『ゆっくらいだーディケイネ』
これまでのゆっくらいだーディケイネは!
エンディングになかなかたどり着けず、黙々とゲームをやっていた主人公・床次紅里(とこつぐ あかり)の下に
いきなり(なぜかクール便で)届けられたネックレス。それは様々なゆっくりに変身し、その力を使う『ディケイネ』に変身する事ので
きるアイテムだった。(理由はよくわからないが)れみりゃと
さくやに世界を巡る旅に出るよう言われ、(物に釣られて)それを受けた紅里は同居ゆっくりであるれいむ、
まりさと共に最初の世界、初夏の大雪が舞う白銀の『妖々夢の世界』に訪れた。
┗超かわいい。
第2話 妖々夢の世界
「さて」
コートにマフラー、耳当てに毛糸の帽子、そして手袋。防寒対策は完璧だ。
いつまでも家にヒキっていては何も始まらないし、終わらない。私はとりあえず調査のために外に出ることにした。
いつまでも家にヒキっていたい気持ちはあったけど。寒いし。
「んじゃあちょっくら行ってくるわ。アンタらはここで待ってなさい」(どう考えても役に立たないだろうし)
「「そんな!」」
二人はぴょんぴょんとあちこちを飛び跳ねる。
「水くさいよおねえさん!」
れいむは台所からお茶を持ってきた。
「まりさ達は同じ部屋に住む仲間なんだぜ!」
まりさは棚からお菓子を持ち出した。
「「だから一緒についていくよ!」」
二人揃ってテーブルに乗っかり、テレビをつけた。
…どう見ても留守番する気満々じゃねえか。こんちくしょう。
「…じゃ、あとよろしく」
「「ゆっくりがんばってね!」」
テンションだとかモチベーションだとかそういうのが一気に下がるのを感じつつ、私は部屋を出た。
ここは山の上に立つお屋敷、しらたまろう。
雪がしんしん降る中で、庭でせっせと雪を掻いてる影ひとつ。
「ふー…ここらで一息つくみょん」
屋敷の庭師のゆっくりようむ、通称みょん。積み上げた雪にスコップ刺して、しばしゆっくり一休み。

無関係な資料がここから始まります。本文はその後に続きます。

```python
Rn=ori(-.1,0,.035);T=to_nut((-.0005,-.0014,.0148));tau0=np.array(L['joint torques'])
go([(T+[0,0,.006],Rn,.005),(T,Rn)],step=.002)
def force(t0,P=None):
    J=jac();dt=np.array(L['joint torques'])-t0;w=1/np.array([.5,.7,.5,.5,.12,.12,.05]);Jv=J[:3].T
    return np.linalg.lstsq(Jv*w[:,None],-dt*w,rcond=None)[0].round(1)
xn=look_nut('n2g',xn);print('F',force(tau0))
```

「けどなんだってゆゆこ様はただの雪かきじゃなくて『一箇所に集めた後自分の部屋までもってこい』なんて
みょんな事させるのかみょん?効率悪くて仕方ないみょん」
「わかる、わかるよー」
ちなみに答えているのはちぇんではない。半霊の方だ。
半霊もみょんなので、会話しているように見えて実質独り言である。
少し休んで、さて再開しようかと思ったその時、ざっざっざっと雪を踏みしめ歩いてくる音が聞こえた。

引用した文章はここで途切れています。